Le Parquet national antiterroriste a ouvert une enquête, jeudi, après une conférence de presse de membres armés du FLNC qui dénoncent le projet d’autonomie. Décryptage de notre spécialiste.
“Ne vous considérez pas en sécurité sur notre territoire national” : armes à la main et visages masqués, une quinzaine d’indépendantistes du Front de libération nationale corse (FLNC) ont donné une conférence de presse, dont le compte rendu a été publié mercredi par Corse Matin, dans laquelle ils s’en prennent aux “étrangers” – comprendre les non-Corses – qui arrivent massivement sur l’île chaque année. Une séquence qui a donné lieu, dès jeudi, à l’ouverture d’une enquête préliminaire par le parquet national antiterroriste.
Leur message est clair pour ces derniers : “Restez chez vous”. Les membres du FLNC évoquent le chiffre de 5 000 arrivées par an, et dénoncent la “colonisation de peuplement galopante”.
“Le FLNC n’existe qu’à travers cette image de rebelle encagoulé et armé”
Cette mise en scène martiale, qui rappelle celle utilisée en août 2024 lors d’une séquence médiatique similaire, n’annonce pas pour autant un retour à des actions violentes. Pour Thierry Dominici, maître de conférences en science politique à l’Université de Bordeaux, “le FLNC n’existe qu’à travers cette image de rebelle encagoulé et armé. Ils font cela car cela assied leur crédibilité.”
S’il reconnaît une forme de retour en arrière dans le discours anti “continentaux”, qu’il juge tout de même “moins virulent que dans les années quatre-vingt”, ce n’est pas le principal message à retenir de cette prise de parole, selon le spécialiste
“Ils s’adressent avant tout aux élus corses en dénonçant le processus d’autonomie”
“Pour moi, ils s’adressent avant tout aux élus corses en dénonçant le processus d’autonomie qui est actuellement en cours (projet de loi constitutionnelle examiné au Sénat à partir du 21 octobre). Malgré le fort potentiel de décentralisation que pourrait offrir ce nouveau statut, sur le plan du droit, ils le jugent insuffisant car ils voulaient a minima la reconnaissance du peuple corse, qui n’a pourtant aucune valeur juridique en France.
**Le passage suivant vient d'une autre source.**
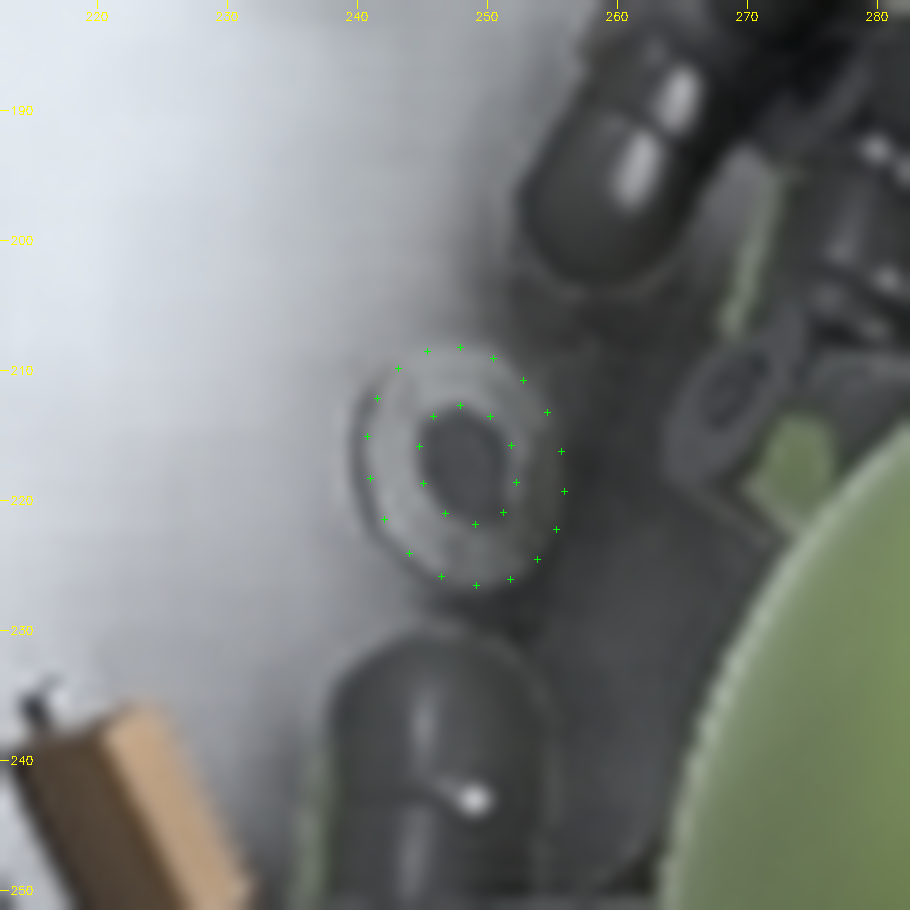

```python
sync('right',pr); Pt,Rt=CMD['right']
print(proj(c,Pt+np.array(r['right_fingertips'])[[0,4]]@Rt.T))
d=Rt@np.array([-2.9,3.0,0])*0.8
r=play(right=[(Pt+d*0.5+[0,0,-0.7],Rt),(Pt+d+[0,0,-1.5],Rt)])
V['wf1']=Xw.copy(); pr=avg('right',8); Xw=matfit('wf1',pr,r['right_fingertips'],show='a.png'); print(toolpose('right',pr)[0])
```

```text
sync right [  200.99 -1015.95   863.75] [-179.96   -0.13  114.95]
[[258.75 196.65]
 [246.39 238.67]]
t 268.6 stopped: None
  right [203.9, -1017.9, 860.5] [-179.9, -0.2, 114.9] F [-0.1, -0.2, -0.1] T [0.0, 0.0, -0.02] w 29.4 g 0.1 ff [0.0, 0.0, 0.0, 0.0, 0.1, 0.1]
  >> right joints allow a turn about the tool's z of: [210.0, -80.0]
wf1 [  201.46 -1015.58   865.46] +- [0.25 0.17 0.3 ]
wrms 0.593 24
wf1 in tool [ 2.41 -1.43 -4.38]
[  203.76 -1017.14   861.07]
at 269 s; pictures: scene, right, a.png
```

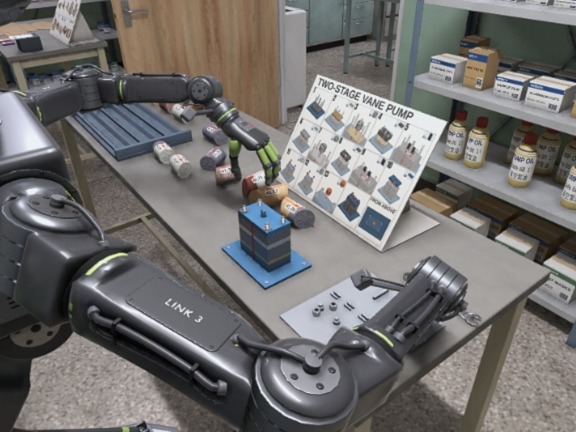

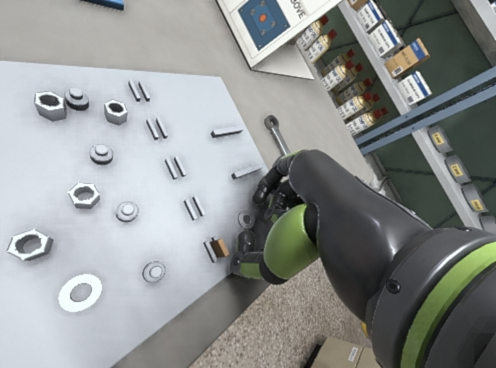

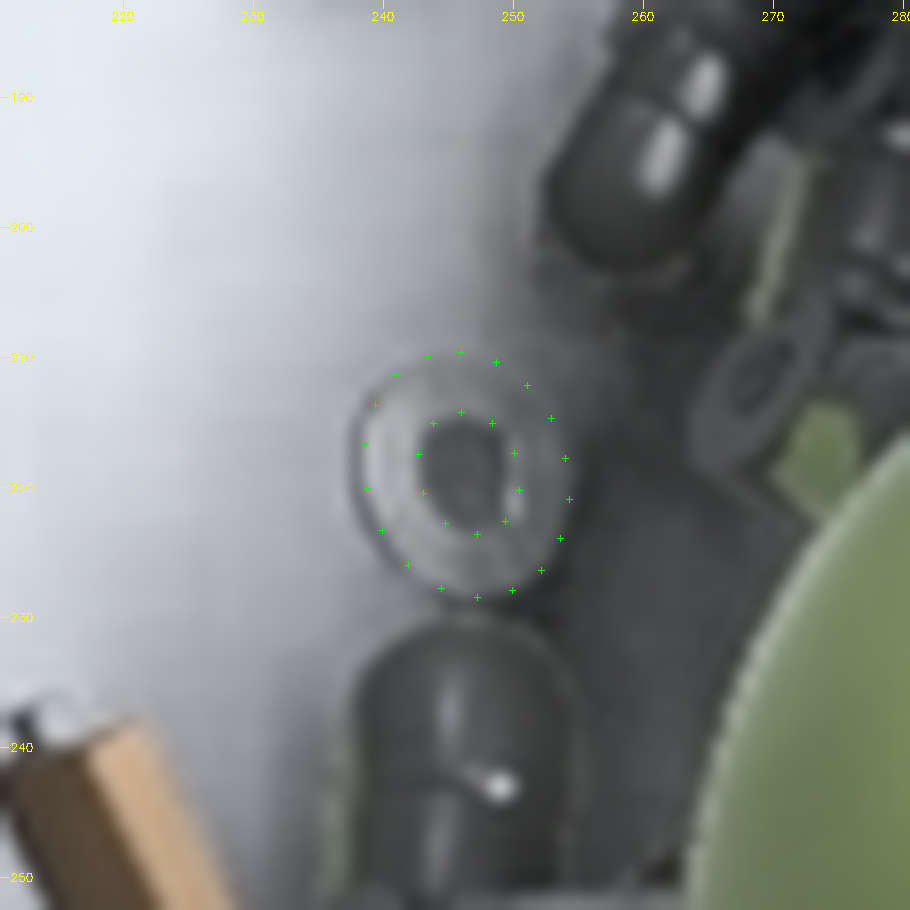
En réalité, ils sont déjà dans l’étape d’après, celle de l’indépendance. Le passage à l’autonomie n’a pas grand intérêt pour eux”, estime Thierry
Dominici.
Cette ligne dure ne fait pas forcément l’unanimité sur l’île de Beauté, les Corses étant plus sensibles “lorsque le FLNC parle de spéculation immobilière, ou de soutien aux mouvements sociaux que lorsqu’ils parlent séparation ou étiolement du lien avec la France”. Mais cette fois, c’est autre chose qui se joue : “Depuis que le mouvement autonomiste a pris le dessus en région sur l’indépendantisme, ce courant a été récupéré par l’extrême droite, souligne le spécialiste. Il s’agit désormais pour le FLNC de récupérer la jeunesse indépendantiste qui a rejoint les rangs du RN.”